John Cage & Klaus vom Bruch

Video documentation by Klaus vom Bruch of John Cage's performance 4'33" at the Kölnischer Kunstverein, Cologne (1986). Courtesy of Klaus vom Bruch.

John Cage / Klaus vom Bruch. Exhibition view of the video 4'33" (1986) at the III Venice International Performance Art Week 2016. Image © VestAndPage

John Cage / Klaus vom Bruch. Exhibition view of the video 4'33" (1986) at the III Venice International Performance Art Week 2016. Image © VestAndPage

 

John Milton Cage Jr. (Los Angeles, 1912 – New York, 1992) was one of the most celebrated and iconoclastic American composer, music theorist, writer, philosopher, and artist.
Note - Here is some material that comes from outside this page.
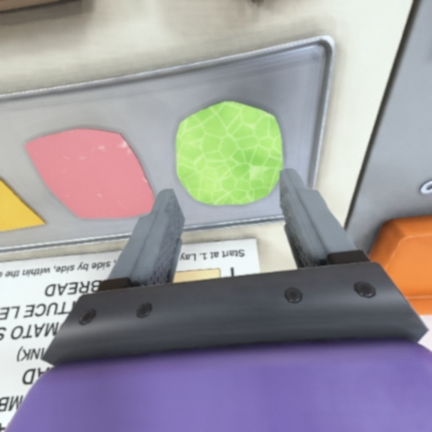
A pioneer of indeterminacy in music, electroacoustic music, and non-standard use of musical instruments, Cage was one of the leading figures of the post-war avant-garde and as been instrumental in reshaping postwar Western music. His radical innovations in compositions and theory — the application of chance and "found" sound as an integral compositional device, the creation of musical structures based on rhythm rather than tonality — were influential in altering traditional concepts of musical interpretation. Cage is perhaps best known for his 1952 composition 4′33″, which is performed in the absence of deliberate sound; musicians who present the work do nothing aside from being present for the duration specified by the title. The content of the composition is not "four minutes and 33 seconds of silence," as is often assumed, but rather the sounds of the environment heard by the audience during performance (Kostelanetz 2003, 69-70; reviews cited in Fetterman 1996, 69). The work's challenge to assumed definitions about musicianship and musical experience made it a popular and controversial topic both in musicology and the broader aesthetics of art and performance. Cage was also a pioneer of the prepared piano (a piano with its sound altered by objects placed between or on its strings or hammers), for which he wrote numerous dance-related works and a few concert pieces. The best known of these is Sonatas and Interludes (1946–48). (Nicholls 2002, 80) 

Klaus vom Bruch (Cologne, 1952) is a German media artist. Vom Bruch studied conceptual art at the California Institute of the Arts with John Baldessar from 1975 to 1976, and philosophy at the University of Cologne from 1976 to 1980. With Ulrike Rosenbach and Marcel Odenbach he formed the art group ATV. He works since 1975 with video, first as a videotape and since the mid-1980s especially in installations. His commitment to critical discussions about contemporary events in politics and current social subjects are the sources for his topics. Commercials from TV are often the starting point combined with historical film material which has been alienated and restructured. For the video installations, he included his own sculptural elements, and adopted completely new and characteristic ways. Vom Bruch's early works are compelling inquiries into postwar German identity. The mythic past collides with the media present as the artist is seen in collusion with World War II bomber pilots, wartime destruction, and TV advertising. Collapsing the personal and the historical, conflating subjectivity and history, desire and the cinematic apparatus, or the body and communications technologies, vom Bruch's potent analytical systems expand on the theories of Paul Virilio.

The VENICE INTERNATIONAL PERFORMANCE ART WEEK 2016 presents the video documentation by Klaus vom Bruch of John Cage's 1986 performance 4'33", held at the Kölnische Kunstverein, Cologne (DE).